付烏月さん、そんなに一気に食べては、いくらシェークに使うアイスが低糖質でも体に悪い」
「あっ」
「あなたなら、ジャムでもドライフルーツでも、上手く作れるだろう。そちらに3分の2でも」

「宇曽野さんと後輩ちゃんも呼ぼう!」
「そうじゃない。それでも量が多い」
「じゃあウチの支店の真面目な新卒ちゃん」
「そうじゃなくて。

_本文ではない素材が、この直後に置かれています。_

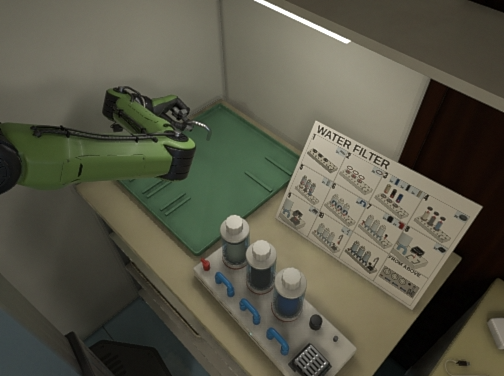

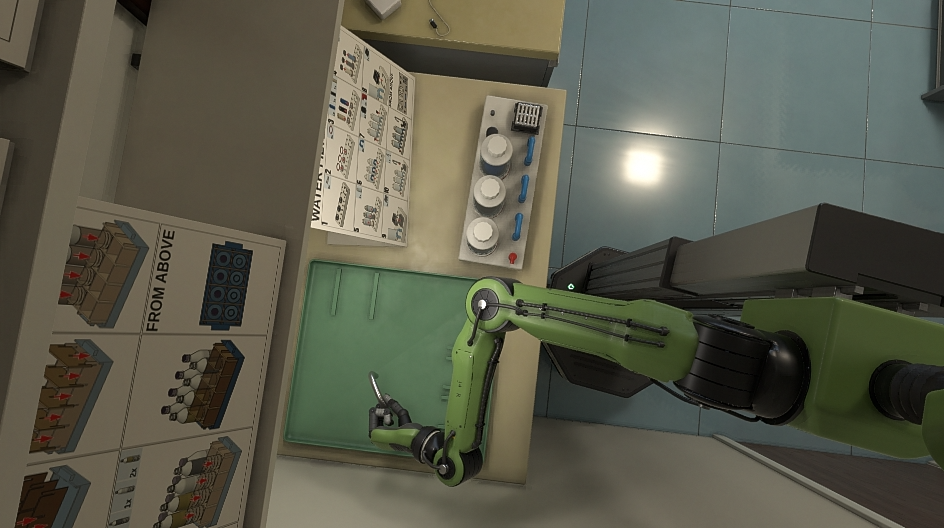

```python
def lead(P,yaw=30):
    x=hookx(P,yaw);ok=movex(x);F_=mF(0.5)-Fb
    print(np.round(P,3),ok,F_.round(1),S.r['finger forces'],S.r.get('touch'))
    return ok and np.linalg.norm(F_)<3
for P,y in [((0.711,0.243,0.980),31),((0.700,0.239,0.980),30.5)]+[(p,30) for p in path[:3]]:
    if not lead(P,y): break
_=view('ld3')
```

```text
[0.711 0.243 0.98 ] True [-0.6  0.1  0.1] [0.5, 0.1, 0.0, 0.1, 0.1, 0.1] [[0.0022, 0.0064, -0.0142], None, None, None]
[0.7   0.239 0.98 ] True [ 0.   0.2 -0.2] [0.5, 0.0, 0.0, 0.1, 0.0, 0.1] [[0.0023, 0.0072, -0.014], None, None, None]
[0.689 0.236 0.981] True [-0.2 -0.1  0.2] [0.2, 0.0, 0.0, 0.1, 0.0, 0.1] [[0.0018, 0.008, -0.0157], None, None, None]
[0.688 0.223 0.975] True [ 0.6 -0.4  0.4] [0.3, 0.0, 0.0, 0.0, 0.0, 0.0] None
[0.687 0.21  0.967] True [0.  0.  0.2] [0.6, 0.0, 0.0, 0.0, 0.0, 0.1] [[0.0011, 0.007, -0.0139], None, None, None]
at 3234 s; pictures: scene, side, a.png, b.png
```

あのな付烏月さん」

過剰な糖質の摂取は、膵臓に酷い負担がだな、
誠実に説明する藤森ですが、今回配信のお題「踊りませんか?」に従って、付烏月、お電話です。
やぁやぁ後輩ちゃん。今から一緒に季節のシェークで踊りませんか?ヨシヨシそうですか待ってます。
「付烏月さん……」
ちうちう、ちうちう。藤森は静かに、小さく、ため息をひとつ吐きました。